Jaime Colomé

Personal information
- Full name: Jaime Colomé Valencia
- Date of birth: June 30, 1979 (age 47)
- Place of birth: Havana, Cuba
- Height: 1.73 m (5 ft 8 in)
- Position: Midfielder

Senior career*
- Years: Team / Apps / (Gls)
- 2000–2015: Ciudad de la Habana
- 2016–2017: Parham

International career^{‡}
- 2002–2013: Cuba / 82 / (11)

= Jaime Colomé =

Cuban footballer (born 1979)

Jaime Colomé Valencia (born June 30, 1979 in Havana) is a Cuban retired footballer.

==Club career==
Colomé played most of his career as a midfielder for Ciudad La Habana. He played the 2016/17 season at Parham in Antigua and Barbuda alongside compatriots Odelin Molina and Hensy Muñoz and brother Yoel Colomé.

==International career==
A national team stalwart for over 12 years, Colomé made his debut for Cuba in a November 2002 Gold Cup qualification match against the Cayman Islands. He was a squad member at the 2003, 2005 and 2007 Gold Cup Finals. He has earned a total of 82 caps, scoring 11 goals and represented his country in 13 FIFA World Cup qualifying matches.

His final international was a July 2013 CONCACAF Gold Cup match against Panama.

===International goals===
Scores and results list Cuba's goal tally first.
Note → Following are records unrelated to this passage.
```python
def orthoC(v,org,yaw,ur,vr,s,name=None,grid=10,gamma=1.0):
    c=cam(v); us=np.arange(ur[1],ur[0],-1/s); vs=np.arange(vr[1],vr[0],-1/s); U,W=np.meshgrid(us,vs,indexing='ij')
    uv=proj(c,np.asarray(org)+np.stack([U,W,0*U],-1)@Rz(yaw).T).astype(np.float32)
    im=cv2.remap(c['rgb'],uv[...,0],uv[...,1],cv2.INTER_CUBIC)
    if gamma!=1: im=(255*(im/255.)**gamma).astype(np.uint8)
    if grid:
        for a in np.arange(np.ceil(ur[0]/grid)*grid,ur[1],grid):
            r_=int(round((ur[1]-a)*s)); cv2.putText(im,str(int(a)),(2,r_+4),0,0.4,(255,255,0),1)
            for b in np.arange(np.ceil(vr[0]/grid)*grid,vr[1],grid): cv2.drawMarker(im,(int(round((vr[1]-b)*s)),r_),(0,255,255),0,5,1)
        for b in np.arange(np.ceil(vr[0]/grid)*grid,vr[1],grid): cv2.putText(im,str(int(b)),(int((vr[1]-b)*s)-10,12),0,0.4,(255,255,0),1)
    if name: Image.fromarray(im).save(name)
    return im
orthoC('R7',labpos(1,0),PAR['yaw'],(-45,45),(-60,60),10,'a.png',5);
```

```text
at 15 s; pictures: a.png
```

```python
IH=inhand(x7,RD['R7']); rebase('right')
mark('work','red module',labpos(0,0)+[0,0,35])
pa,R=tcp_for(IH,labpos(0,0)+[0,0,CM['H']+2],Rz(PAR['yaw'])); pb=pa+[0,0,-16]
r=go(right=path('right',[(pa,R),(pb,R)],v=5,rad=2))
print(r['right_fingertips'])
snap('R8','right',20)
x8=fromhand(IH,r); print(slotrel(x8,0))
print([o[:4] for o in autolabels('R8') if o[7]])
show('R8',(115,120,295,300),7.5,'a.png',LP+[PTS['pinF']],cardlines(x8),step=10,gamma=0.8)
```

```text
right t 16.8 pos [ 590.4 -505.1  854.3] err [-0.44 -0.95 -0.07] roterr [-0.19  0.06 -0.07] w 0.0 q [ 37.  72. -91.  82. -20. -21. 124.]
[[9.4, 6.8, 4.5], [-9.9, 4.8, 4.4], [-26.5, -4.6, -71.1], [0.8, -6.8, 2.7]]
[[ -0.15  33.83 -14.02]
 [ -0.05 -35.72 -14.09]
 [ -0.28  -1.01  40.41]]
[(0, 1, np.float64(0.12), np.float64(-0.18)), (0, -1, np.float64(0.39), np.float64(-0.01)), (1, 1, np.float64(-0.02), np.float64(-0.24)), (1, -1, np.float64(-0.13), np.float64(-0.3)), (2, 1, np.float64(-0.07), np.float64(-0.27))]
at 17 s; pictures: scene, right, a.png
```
| Number | Date | Venue | Opponent | Score | Result | Competition |
|---|---|---|---|---|---|---|
| 1 | March 18, 2004 | Estadio Pedro Marrero, Havana, Cuba | Panama | 1-0 | 3-0 | Friendly match |
| 2 | September 4, 2006 | Estadio Pedro Marrero, Havana, Cuba | Bahamas | 2-0 | 6-0 | 2007 Caribbean Cup |
| 3 | September 6, 2006 | Estadio Pedro Marrero, Havana, Cuba | Cayman Islands | 6-0 | 7-0 | 2007 Caribbean Cup |
| 4 | November 10, 2006 | Stade d'Honneur de Dillon, Fort-de-France, Martinique | Suriname | 3-0 | 3-1 | 2007 Caribbean Cup |
| 5 | June 10, 2007 | Giants Stadium, East Rutherford, United States | Panama | 1-1 | 2-2 | 2007 CONCACAF Gold Cup |
| 6 | 17 June 2008 | Sir Vivian Richards Stadium, St. John's, Antigua and Barbuda | Antigua and Barbuda | 1-1 | 4-3 | 2010 FIFA World Cup qualification |
| 7 | 17 June 2008 | Sir Vivian Richards Stadium, St. John's, Antigua and Barbuda | Antigua and Barbuda | 3-2 | 4-3 | 2010 FIFA World Cup qualification |
| 8 | October 15, 2008 | Estadio Pedro Marrero, Havana, Cuba | Guatemala | 1-0 | 2-1 | 2010 FIFA World Cup Qualification |
| 9 | 23 October 2008 | Estadio Pedro Marrero, Havana, Cuba | Netherlands Antilles | 5-1 | 7-1 | 2008 Caribbean Cup qualification |
| 10 | 6 December 2008 | Greenfield Stadium, Trelawny, Jamaica | Antigua and Barbuda | 3–0 | 3–0 | 2008 Caribbean Cup |
| 11 | 26 November 2010 | Stade Pierre-Aliker, Fort-de-France, Martinique | Trinidad and Tobago | 1-0 | 2-0 | 2010 Caribbean Cup |

==Personal life==
His brother Yoel also played for the national team.